The issues which created an impasse in a new contract between the Riley Consolidated District 18 School Board and the Riley Teachers Association were resolved with both sides in agreement on dollar amounts for educational course work and increases in salary, retroactive to the 2018-19 start of the school year.
The Riley School Board approved the measures through a unanimous 7-0 vote, during their Dec. 19 business session. The teachers association followed suit with an affirmative vote, one week later. Riley teachers had technically been working without a contract since last Aug. 13, and were being governed by the previous accord for payment and benefits, by default. Both sides had been meeting on a regular basis with an eye toward resolution of their differences.
“The term of the new contract will carry for one year, with the retroactive start date to deadline with a new contract prior to the first day of school in Aug. 2019,” said Riley District Superintendent Christine Conklin. “With changes in state law, there will always be grammar and wording that no one expected. Everyone put their hearts into it, and got it done, so during the next discussions we are aware of the language. Everyone will have the facts needed to negotiate in good faith.”

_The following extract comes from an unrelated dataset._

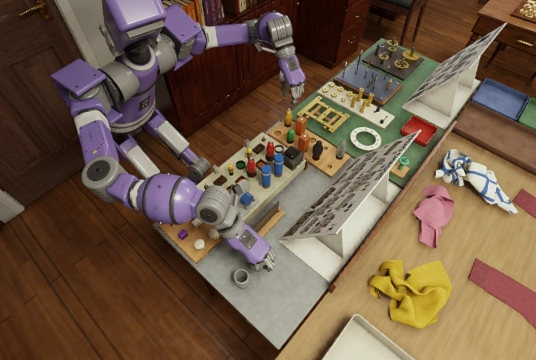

One sticking point revolved around recent amendments initiated by the Illinois Teachers’ Retirement System, and how they would be implemented within the scope of the new contract. Richelle Lagerstrom, the teachers association’s Co-President, had said the need for re-organizing was evident due to the changes made regarding their pensions.
The TRS, a state-monitored agency, oversees an “off-the-top” set percentage parceled to pension benefits, directly from an educator’s paycheck. The Illinois State Legislature altered the pension code to mandate that all retiring Tier 1 members are offered a one-time irrevocable change in the automatic annual increase to their TRS pensions, as well as an accelerated pension benefit payment.

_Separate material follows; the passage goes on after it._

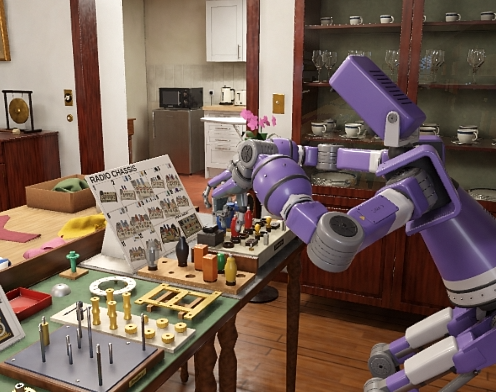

Also, the “threshold” for employee contributions on year-to-year salary increases was reduced from 6 percent to 3 percent, when salary increases affect the member’s initial pension. The question was enfolded in the main contract negotiation issue being individual pay scale changes, “lane changes,” through advanced education, which had not been applied, as in previous contracts. Lagerstrom had noted the old contract wording negatively impacted the ability for the upgrade in pay scale.
At a Nov. 19 school board meeting, audience attendees had expressed support for the concern of teachers who had pursued advanced education and not received pay increases, as well as their commitment through out-ofpocket expenses for classroom supplies that are not reimbursed. The concurrent theme raised was that the situation harmed the “family environment” and relationships between the teachers, students, and community.

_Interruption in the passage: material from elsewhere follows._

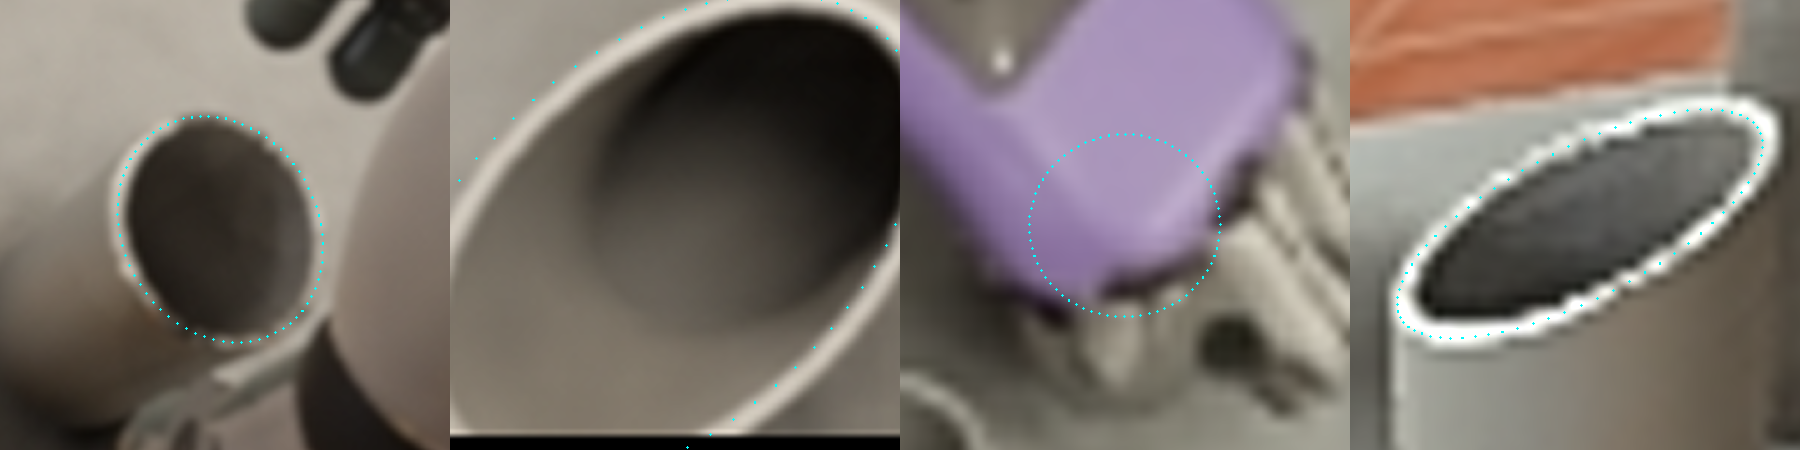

'The contract was about salaries at the end, negotiating back and forth, the percentage for educational units and the dollar amounts,” said Conklin. “There was a 3 percent increase, and extra for teachers that took additional course work…and that’s pretty much where we were. When discussions begin again for the contract next Aug., we will all have the information to negotiate in good faith.”X\
Riley Consolidated District 18 is a union school serving 298 students with a teacher-to-student ratio of 13:1, which is significantly below the state average of 16:1.